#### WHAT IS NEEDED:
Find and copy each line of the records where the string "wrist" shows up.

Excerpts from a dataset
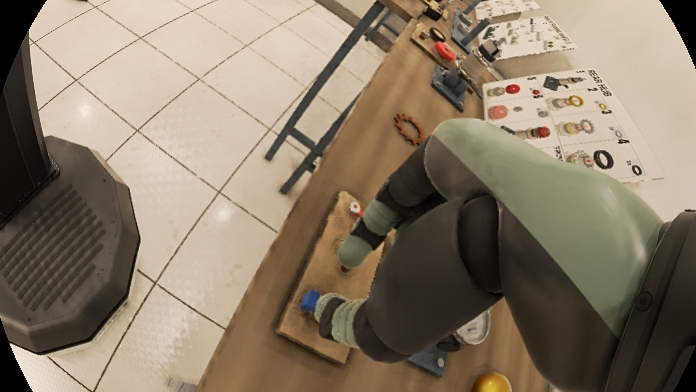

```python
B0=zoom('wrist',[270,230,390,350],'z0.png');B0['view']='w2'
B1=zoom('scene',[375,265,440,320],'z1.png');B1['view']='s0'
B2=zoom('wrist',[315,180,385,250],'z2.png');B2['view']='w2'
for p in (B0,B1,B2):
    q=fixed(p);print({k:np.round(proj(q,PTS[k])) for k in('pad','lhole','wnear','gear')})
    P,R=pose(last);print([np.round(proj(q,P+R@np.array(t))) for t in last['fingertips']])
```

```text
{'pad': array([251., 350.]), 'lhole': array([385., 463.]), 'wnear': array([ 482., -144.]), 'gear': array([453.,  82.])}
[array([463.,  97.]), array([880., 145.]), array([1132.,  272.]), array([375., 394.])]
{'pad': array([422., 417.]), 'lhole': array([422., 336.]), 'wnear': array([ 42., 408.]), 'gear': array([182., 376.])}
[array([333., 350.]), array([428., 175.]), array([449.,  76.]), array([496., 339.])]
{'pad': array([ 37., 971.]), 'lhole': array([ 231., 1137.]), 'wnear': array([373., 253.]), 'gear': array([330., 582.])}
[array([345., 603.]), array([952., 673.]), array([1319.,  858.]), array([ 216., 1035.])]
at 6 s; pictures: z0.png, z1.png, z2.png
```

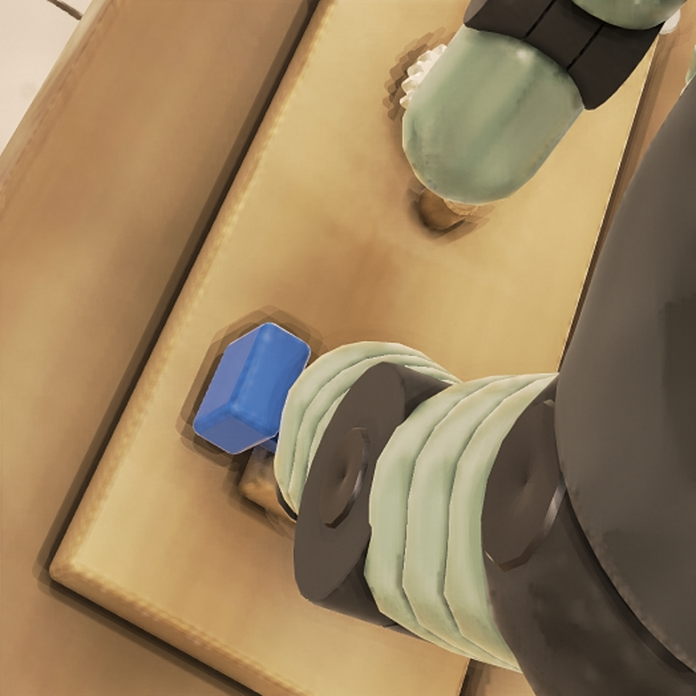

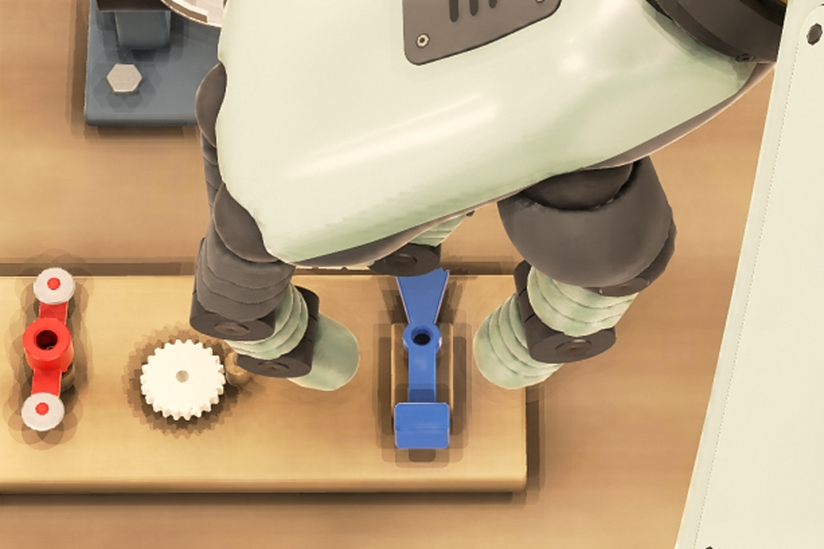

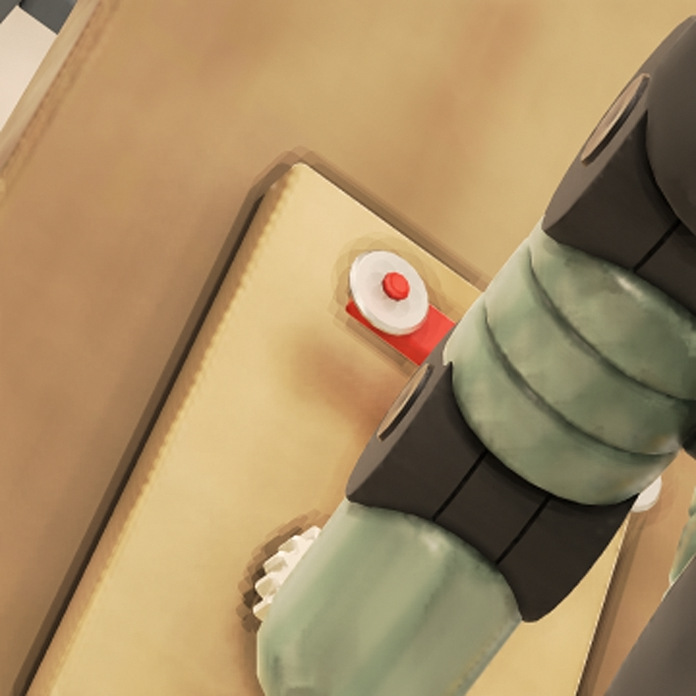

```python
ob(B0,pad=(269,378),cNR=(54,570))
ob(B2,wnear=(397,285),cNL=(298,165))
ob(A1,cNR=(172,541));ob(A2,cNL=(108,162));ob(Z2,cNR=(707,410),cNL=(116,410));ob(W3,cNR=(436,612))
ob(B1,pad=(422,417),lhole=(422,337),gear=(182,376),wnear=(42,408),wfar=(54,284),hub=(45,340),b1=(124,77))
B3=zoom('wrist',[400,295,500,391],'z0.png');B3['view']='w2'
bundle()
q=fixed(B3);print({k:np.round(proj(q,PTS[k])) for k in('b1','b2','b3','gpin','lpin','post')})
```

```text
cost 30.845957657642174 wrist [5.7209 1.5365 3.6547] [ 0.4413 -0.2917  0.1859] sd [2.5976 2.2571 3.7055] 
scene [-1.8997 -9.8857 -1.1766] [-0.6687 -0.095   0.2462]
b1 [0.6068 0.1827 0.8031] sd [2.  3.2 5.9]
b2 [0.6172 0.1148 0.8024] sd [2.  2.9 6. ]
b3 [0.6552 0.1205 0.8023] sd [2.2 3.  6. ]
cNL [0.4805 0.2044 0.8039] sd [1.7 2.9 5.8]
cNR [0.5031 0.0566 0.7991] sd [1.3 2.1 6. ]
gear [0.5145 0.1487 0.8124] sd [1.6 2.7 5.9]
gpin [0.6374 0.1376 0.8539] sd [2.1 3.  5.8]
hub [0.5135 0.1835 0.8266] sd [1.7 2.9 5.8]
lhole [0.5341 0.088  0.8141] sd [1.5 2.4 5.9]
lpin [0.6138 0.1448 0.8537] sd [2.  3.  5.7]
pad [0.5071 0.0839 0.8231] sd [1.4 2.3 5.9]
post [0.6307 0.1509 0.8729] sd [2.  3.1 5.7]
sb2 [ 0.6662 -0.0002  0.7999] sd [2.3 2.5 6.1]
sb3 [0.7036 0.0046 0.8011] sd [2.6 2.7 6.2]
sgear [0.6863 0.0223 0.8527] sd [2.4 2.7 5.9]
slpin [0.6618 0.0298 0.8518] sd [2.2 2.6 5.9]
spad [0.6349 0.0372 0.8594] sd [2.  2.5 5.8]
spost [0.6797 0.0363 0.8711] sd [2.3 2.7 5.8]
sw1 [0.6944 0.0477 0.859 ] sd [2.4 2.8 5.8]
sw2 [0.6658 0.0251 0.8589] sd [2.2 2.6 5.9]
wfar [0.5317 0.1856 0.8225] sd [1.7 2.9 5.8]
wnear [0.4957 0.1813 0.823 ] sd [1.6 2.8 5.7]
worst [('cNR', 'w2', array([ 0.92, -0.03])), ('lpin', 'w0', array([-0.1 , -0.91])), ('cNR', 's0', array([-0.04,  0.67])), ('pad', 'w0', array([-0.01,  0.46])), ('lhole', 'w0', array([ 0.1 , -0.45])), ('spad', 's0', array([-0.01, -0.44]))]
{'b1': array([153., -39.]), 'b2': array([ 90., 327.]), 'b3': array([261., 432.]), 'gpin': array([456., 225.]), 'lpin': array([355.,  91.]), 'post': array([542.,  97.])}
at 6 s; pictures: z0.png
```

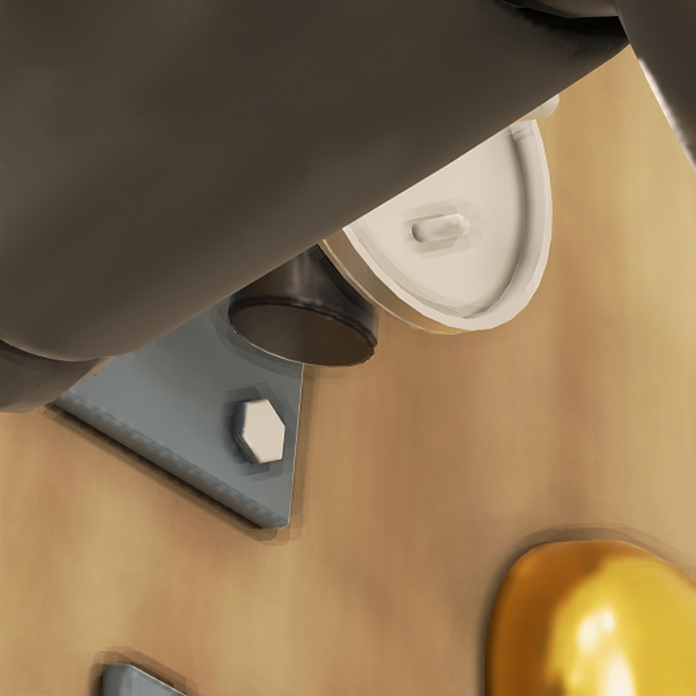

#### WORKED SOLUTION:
B0=zoom('wrist',[270,230,390,350],'z0.png');B0['view']='w2'
B2=zoom('wrist',[315,180,385,250],'z2.png');B2['view']='w2'
B3=zoom('wrist',[400,295,500,391],'z0.png');B3['view']='w2'
cost 30.845957657642174 wrist [5.7209 1.5365 3.6547] [ 0.4413 -0.2917  0.1859] sd [2.5976 2.2571 3.7055] 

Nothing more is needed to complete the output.